The point is that while you don't see it as the same, the words can be synonymous, so there is no automatic conflict in the two lores.
 

The point is that while you don't see it as the same, the words can be synonymous, so there is no automatic conflict in the two lores.

And this is one of the things that's wrong with subjective interpretation of works being considered canon...
 


I'm going to have to agree with pemerton, here.

Agent, employee, servant, serf, and slave, all have different denotations and connotations in the English language.

You can either view this as:

1. What the writer intended.
2. What the writer expected his (current) audience to understand.
3. Some general understanding of the term, based on some past period of time.
4. Some other meaning of the term.

I would agree that slave can have additional qualifiers (chattel slavery). That it can have other signifiers (a slave in Rome is different than a slave in the American deep south is different than a "wage slave" is different than a "slave" in, um, a consensual relationship).

But a thesaurus is not the be-all, end-all of meaning (as you can see if you read bad translations). Other synonyms of slave include "help," and "victim," and "thrall," and "captive," all of which have very different denotations and connotations.

For example, no one would write, "I was mugged. I can't believe I was a slave to a mugging!"

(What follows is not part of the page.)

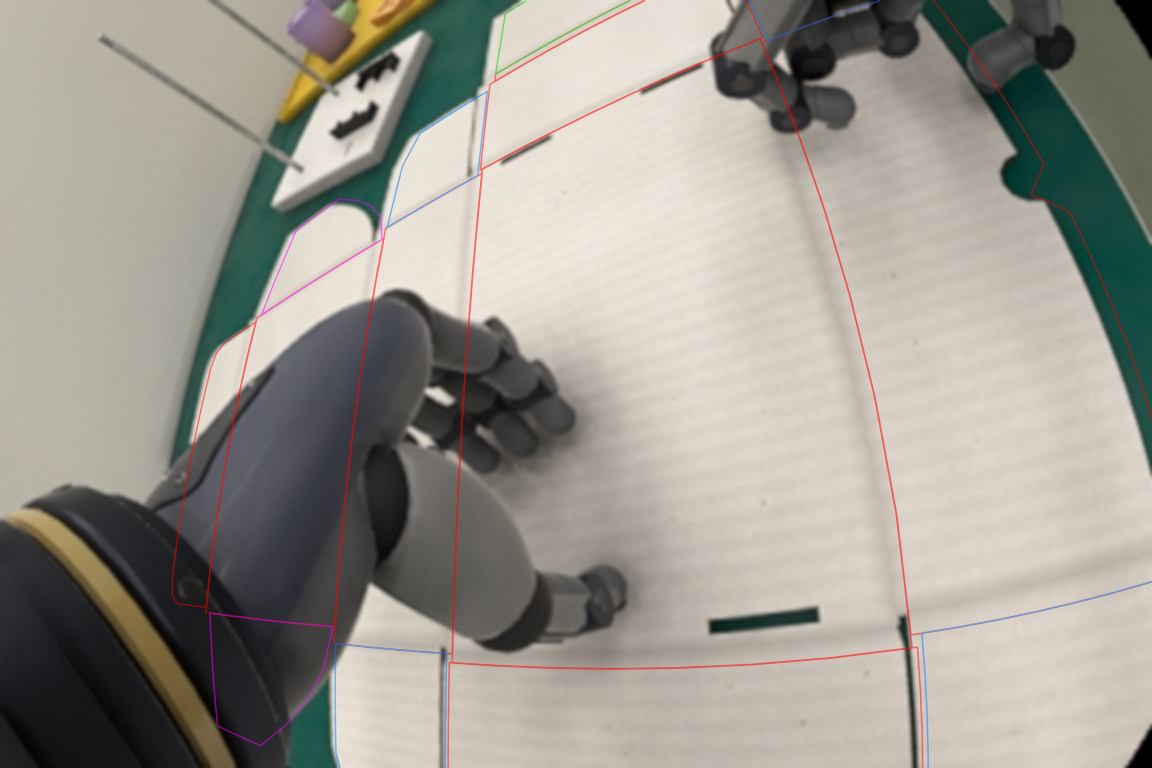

Here, the use of the word, "slave," rather than the (slightly) more neutral servant or agent has connotations. A DM is free to ignore those. But I don't think engaging in, "Well, um, slave just means servant or employee, so, you know, they probably just meant that the efreeti give them a 401(k)," is the best way to deal with it.

I'm sorry but when taken in the context of Efreet society... a "servanrt" seems much more likely to be a slave than a mutually equal and respected hireling with equal standing and good pay.